Prayers go unanswered. Children get sick and die. Dictators drag their countries into meaningless wars. Natural disasters claim thousands of lives.
I recently had lunch with a friend who has had enough. The last two years of his life have included a series of brutal disappointments. “I’m through with God,” he said. “There is no God. How can there be a God when so many reckless, painful, and absurd things keep happening, and no ‘God’ ever intervenes to do anything about it?”
This experience is so common that you would think the Bible would have something to say about it.
Both Old and New Testaments, in fact, have a great deal to say about God’s apparent silence, absence, and indifference.
Not only that, but history’s most ferocious critics of Christianity – including Voltaire, Bertrand Russell, Richard Dawkins, and Friedrich Nietzsche – have not been able to come up with anything more edgy than the bitter complaints voiced by some of the Bible’s key characters.
Job, in the throes of suffering, declares, “From the city the dying groan, and the throat of the wounded cries for help. Yet God pays no attention to their prayer” (Job 24:12). The psalmist moans, “Why, Lord, do you reject me and hide your face from me? You have taken from me friend and neighbor – darkness is my closest friend” (Psalm 88:14, 18). God’s own Son cries from the cross, “My God, my God, why have you forsaken me?” (Matthew 27:46)
How can we reasonably assert that God is not only really there but actually cares about human beings?
Pat answers will never do.
The philosopher Basil Mitchel shines a fresh light on this issue by means of his parable of the resistance fighter and the Stranger:
In time of war in an occupied country, a member of the resistance meets one night a stranger who deeply impresses him. They spend that night together in conversation. The Stranger tells the partisan that he himself is on the side of the resistance – indeed, he is in command of it, and urges the partisan to have faith in him no matter what happens. The partisan is utterly convinced at that meeting of the Stranger’s sincerity and constancy and undertakes to trust him.
They never meet in conditions of intimacy again. But sometimes the Stranger is seen helping members of the resistance, and the partisan is grateful and says to his friends, “He is on our side.” Sometimes he is seen in the uniform of the police handing over patriots to the occupying power. On these occasions his friends murmur against him. But the partisan still says, “He is on our side.”
He still believes that, in spite of appearances, the Stranger did not deceive him. Sometimes he asks the Stranger for help and receives it. He is then thankful. Sometimes he asks and does not receive it. Then he says, “The Stranger knows best.”
For those with a complacent faith, the problem of pain can seem like a spiritual dealbreaker.

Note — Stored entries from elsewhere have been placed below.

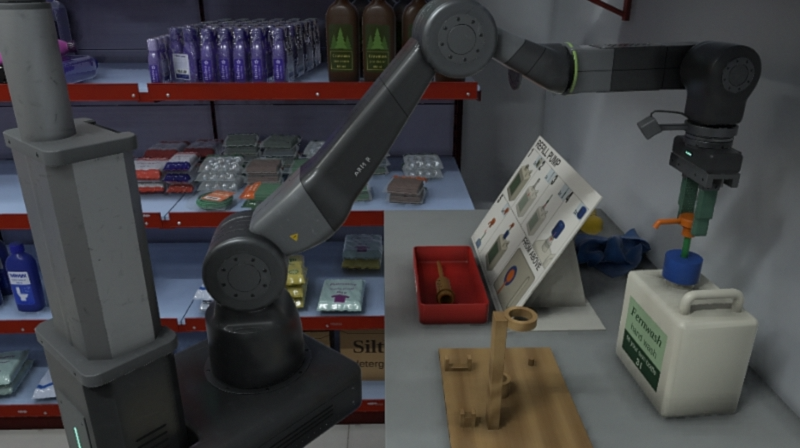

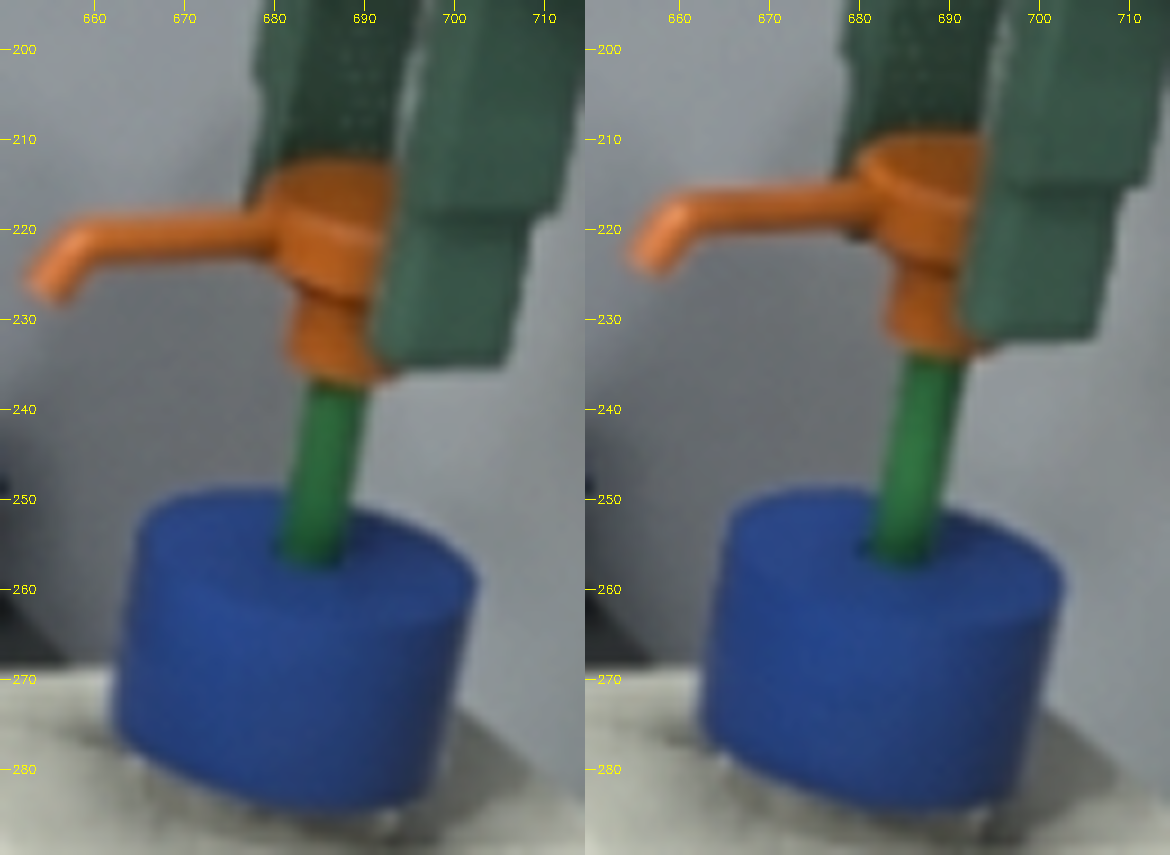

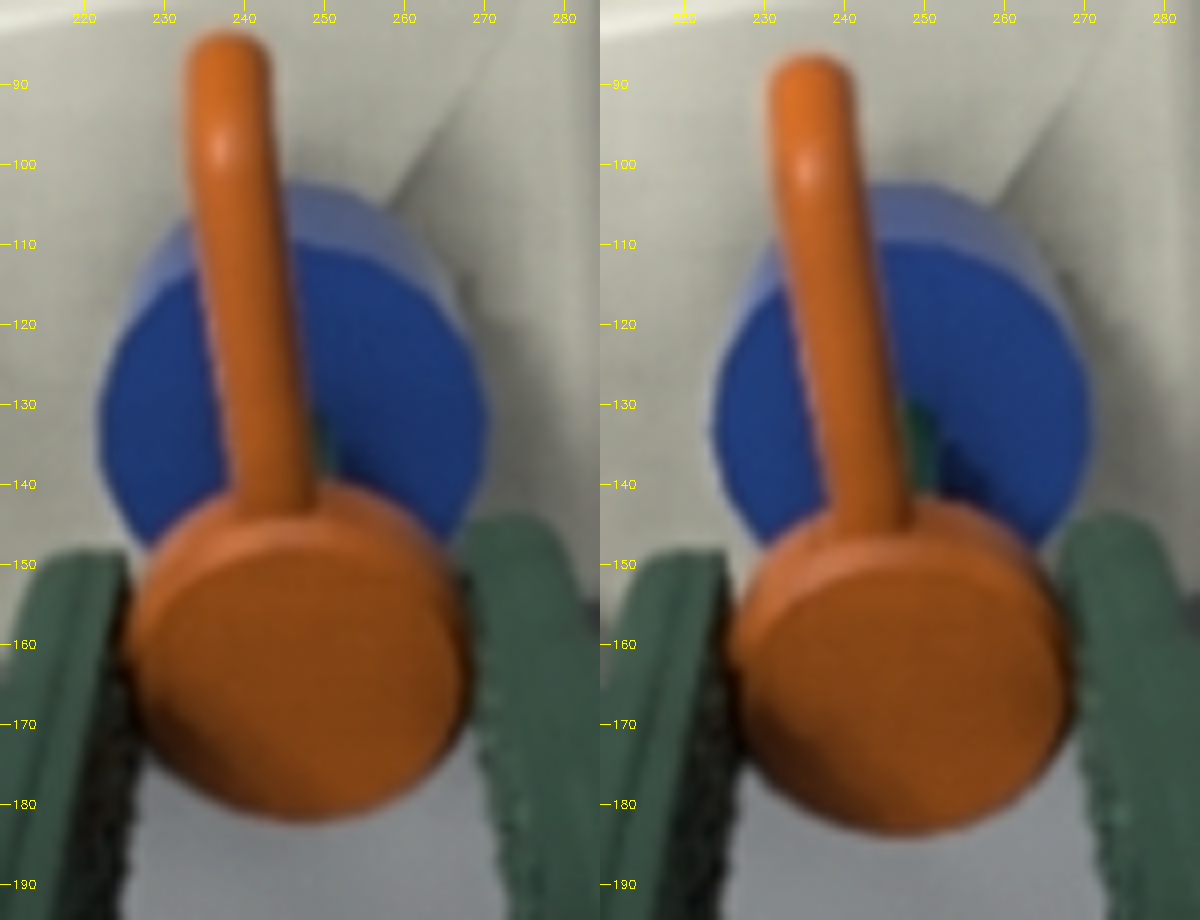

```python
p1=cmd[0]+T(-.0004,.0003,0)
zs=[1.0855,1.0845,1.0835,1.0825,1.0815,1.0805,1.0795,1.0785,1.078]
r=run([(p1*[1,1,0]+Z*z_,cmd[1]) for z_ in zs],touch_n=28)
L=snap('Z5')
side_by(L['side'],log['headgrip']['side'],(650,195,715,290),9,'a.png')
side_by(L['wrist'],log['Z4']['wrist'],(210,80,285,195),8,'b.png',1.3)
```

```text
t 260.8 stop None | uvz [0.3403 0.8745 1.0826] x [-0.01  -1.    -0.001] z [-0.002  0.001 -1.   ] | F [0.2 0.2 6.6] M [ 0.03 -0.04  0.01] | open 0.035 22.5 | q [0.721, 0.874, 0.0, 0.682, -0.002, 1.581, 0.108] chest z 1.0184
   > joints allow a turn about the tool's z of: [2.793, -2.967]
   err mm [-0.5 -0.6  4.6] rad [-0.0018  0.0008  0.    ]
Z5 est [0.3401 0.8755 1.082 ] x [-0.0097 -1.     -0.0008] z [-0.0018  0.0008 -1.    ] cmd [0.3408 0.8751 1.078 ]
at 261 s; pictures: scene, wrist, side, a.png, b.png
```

But if we become convinced on other grounds that God is very real indeed – that an exquisitely designed cosmos reveals the work of a Creator; that the historical evidence for the resurrection is (in a word) spectacular; and that God can be intimately encountered through our own experiences of miracles, answered prayers, and personal life changes – then it’s reasonable to conclude that God, like the Stranger in Mitchell’s parable, best knows how to manage the universe.
To put it another way, very often I don’t know why things happen as they do.
But I do know why I trust God – and God knows why.
That doesn’t take the pain way.
But it draws me into a deeper connection with the God who has promised that one day he will wipe away every tear.